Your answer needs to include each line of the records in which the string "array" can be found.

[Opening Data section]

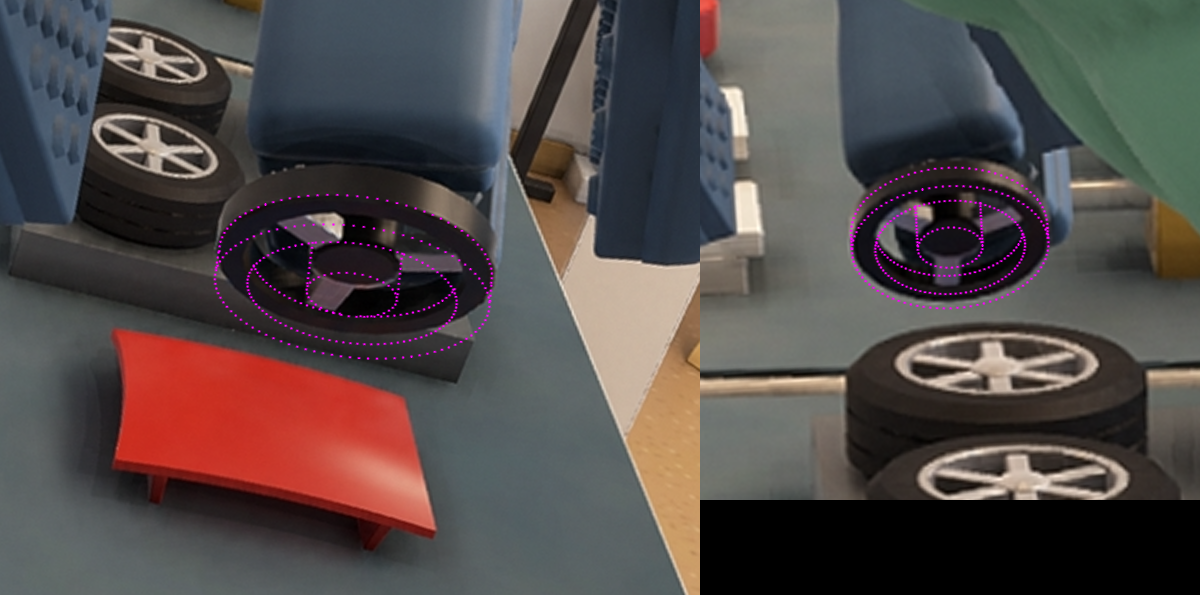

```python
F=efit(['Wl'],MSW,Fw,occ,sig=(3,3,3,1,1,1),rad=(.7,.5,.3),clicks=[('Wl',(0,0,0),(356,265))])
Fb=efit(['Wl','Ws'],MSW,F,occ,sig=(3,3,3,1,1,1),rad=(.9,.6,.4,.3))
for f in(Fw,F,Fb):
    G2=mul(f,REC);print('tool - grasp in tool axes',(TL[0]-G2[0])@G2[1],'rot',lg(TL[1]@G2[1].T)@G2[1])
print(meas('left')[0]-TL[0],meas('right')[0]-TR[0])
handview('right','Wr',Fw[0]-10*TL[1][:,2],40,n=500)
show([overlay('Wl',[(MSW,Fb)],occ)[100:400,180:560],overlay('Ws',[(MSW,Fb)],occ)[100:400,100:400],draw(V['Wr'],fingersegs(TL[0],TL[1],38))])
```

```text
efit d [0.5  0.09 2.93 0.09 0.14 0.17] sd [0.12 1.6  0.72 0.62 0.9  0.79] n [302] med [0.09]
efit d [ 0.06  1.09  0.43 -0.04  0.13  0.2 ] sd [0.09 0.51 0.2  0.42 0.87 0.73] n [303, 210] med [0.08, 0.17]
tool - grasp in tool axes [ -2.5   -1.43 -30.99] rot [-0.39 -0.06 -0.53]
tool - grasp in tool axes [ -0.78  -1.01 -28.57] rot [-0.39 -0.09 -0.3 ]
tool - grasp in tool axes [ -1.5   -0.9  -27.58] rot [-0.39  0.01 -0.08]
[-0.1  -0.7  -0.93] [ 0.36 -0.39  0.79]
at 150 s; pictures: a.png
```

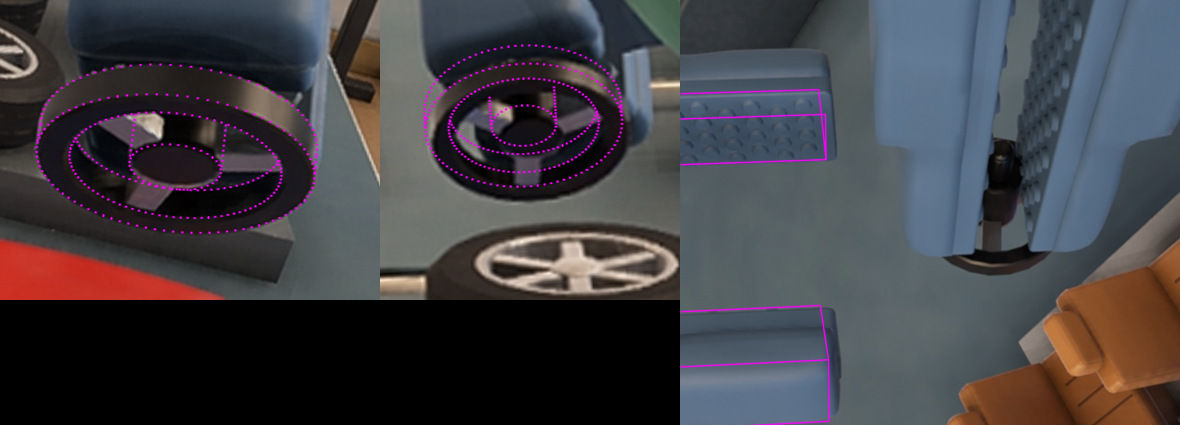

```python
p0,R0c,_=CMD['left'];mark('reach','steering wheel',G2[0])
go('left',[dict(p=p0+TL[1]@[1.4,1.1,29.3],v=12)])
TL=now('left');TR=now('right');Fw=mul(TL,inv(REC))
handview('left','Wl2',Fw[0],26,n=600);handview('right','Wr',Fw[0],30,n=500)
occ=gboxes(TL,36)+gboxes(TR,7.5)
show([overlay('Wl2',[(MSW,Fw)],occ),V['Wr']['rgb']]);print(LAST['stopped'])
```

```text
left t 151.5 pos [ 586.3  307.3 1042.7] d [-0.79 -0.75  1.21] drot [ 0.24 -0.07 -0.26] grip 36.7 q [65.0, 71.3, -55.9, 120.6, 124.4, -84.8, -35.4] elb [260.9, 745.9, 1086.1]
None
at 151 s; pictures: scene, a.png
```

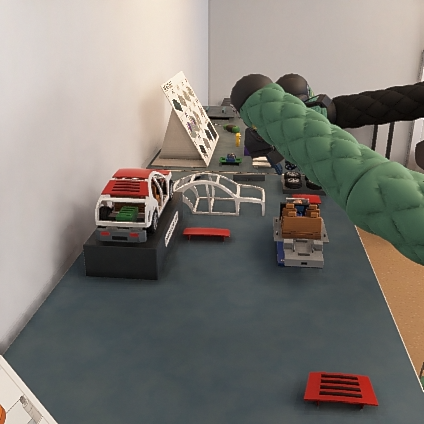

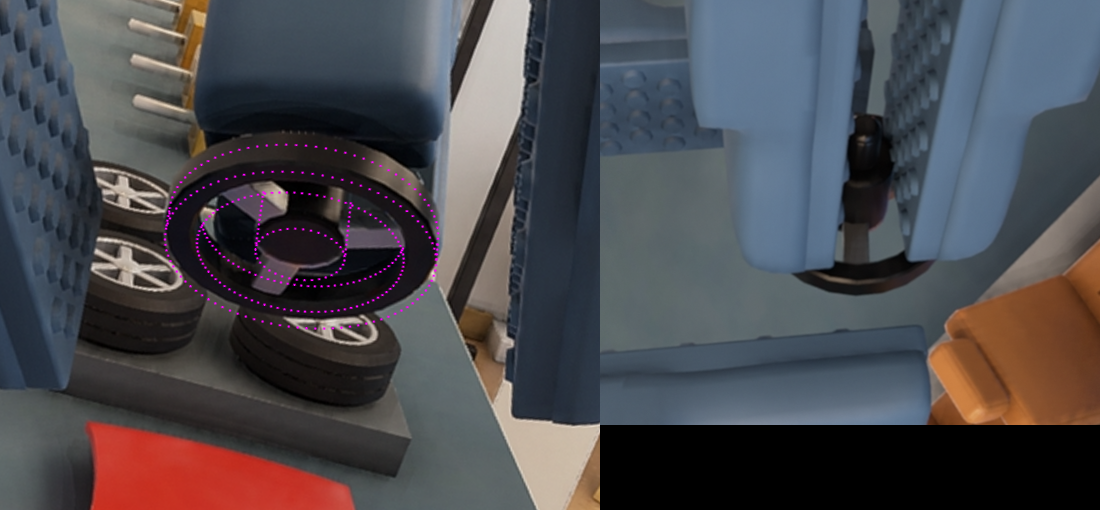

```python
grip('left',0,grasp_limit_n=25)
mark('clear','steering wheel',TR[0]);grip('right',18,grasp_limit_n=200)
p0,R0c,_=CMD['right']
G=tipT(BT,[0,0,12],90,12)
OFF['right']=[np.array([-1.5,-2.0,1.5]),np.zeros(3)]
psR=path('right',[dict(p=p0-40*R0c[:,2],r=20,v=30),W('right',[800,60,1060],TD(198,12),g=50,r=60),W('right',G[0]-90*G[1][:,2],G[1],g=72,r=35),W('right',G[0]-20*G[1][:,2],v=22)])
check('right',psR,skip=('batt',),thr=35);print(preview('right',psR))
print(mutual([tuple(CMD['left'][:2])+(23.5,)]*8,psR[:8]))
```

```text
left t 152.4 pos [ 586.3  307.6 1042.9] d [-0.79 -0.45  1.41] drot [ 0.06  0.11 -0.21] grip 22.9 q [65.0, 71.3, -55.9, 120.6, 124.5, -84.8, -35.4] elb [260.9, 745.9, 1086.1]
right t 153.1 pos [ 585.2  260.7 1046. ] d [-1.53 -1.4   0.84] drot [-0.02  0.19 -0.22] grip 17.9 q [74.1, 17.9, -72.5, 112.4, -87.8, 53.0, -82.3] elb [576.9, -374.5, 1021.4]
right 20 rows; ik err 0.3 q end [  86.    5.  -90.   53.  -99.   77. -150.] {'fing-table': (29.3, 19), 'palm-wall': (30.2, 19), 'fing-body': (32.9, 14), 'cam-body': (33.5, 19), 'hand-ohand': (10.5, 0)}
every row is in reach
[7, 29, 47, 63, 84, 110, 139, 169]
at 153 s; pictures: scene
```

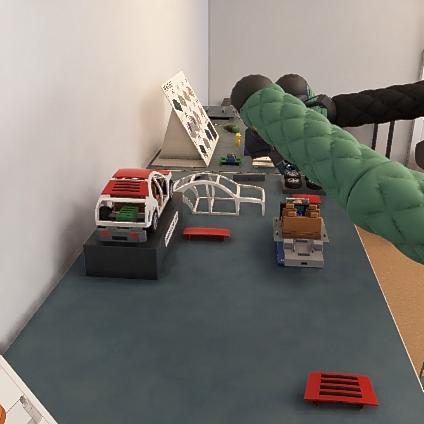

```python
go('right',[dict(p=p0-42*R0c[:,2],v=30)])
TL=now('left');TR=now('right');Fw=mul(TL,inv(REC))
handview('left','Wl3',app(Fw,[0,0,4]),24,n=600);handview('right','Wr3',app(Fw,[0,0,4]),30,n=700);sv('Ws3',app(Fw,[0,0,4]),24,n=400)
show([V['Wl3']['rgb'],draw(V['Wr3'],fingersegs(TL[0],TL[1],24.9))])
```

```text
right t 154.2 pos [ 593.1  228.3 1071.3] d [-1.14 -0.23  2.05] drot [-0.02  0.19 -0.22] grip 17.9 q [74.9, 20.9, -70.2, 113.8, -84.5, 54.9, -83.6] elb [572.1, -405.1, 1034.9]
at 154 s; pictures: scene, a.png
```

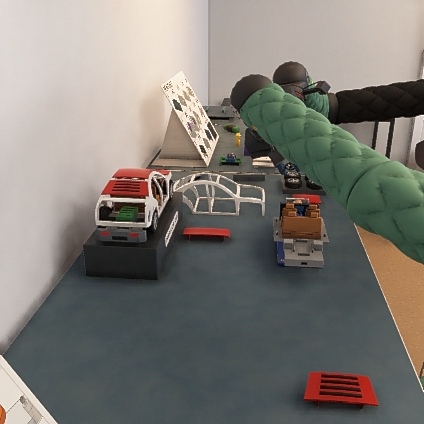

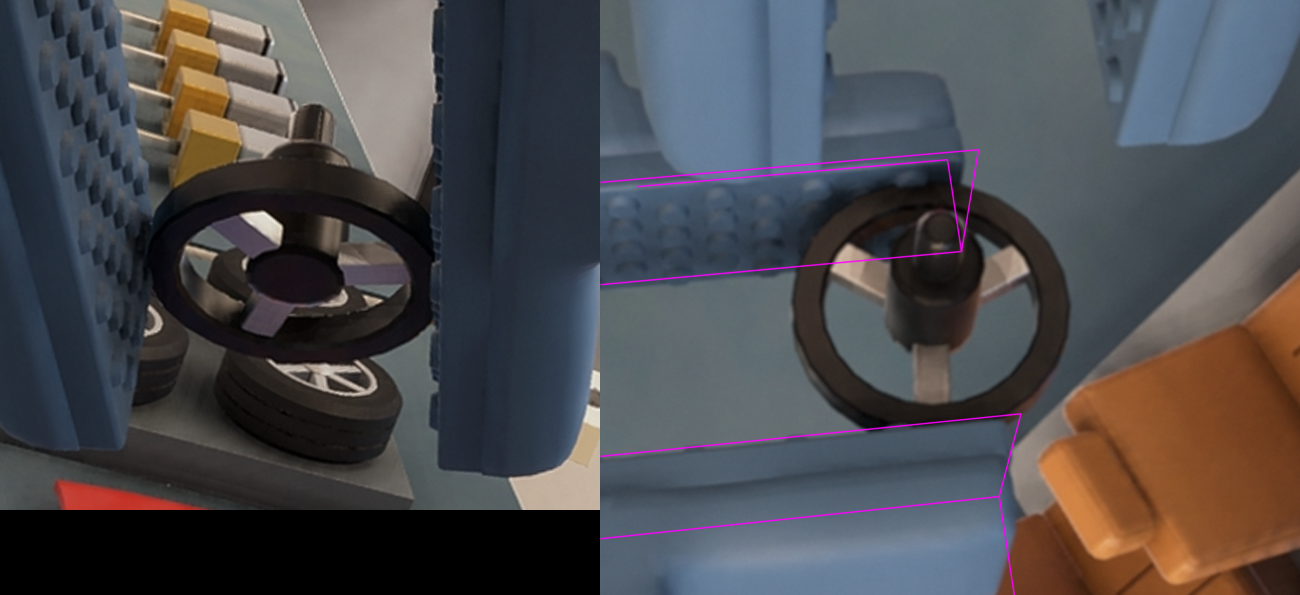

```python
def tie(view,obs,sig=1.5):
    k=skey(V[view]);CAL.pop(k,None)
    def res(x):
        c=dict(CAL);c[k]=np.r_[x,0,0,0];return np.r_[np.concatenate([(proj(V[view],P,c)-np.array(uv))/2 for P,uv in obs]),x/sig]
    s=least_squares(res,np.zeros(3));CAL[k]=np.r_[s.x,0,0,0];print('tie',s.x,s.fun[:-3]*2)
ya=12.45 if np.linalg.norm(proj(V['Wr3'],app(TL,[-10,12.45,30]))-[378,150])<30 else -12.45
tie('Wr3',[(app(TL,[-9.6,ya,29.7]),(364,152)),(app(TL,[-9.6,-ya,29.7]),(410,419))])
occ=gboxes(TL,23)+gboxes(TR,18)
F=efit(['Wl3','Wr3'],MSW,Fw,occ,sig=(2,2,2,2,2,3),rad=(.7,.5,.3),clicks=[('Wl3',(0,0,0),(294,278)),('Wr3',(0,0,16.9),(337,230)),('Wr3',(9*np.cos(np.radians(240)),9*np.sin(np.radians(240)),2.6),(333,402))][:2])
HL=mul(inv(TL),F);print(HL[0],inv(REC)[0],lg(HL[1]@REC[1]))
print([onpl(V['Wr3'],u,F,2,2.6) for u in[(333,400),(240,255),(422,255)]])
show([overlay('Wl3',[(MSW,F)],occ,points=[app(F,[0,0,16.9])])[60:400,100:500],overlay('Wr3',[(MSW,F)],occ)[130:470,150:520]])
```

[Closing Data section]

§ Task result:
OFF['right']=[np.array([-1.5,-2.0,1.5]),np.zeros(3)]
        c=dict(CAL);c[k]=np.r_[x,0,0,0];return np.r_[np.concatenate([(proj(V[view],P,c)-np.array(uv))/2 for P,uv in obs]),x/sig]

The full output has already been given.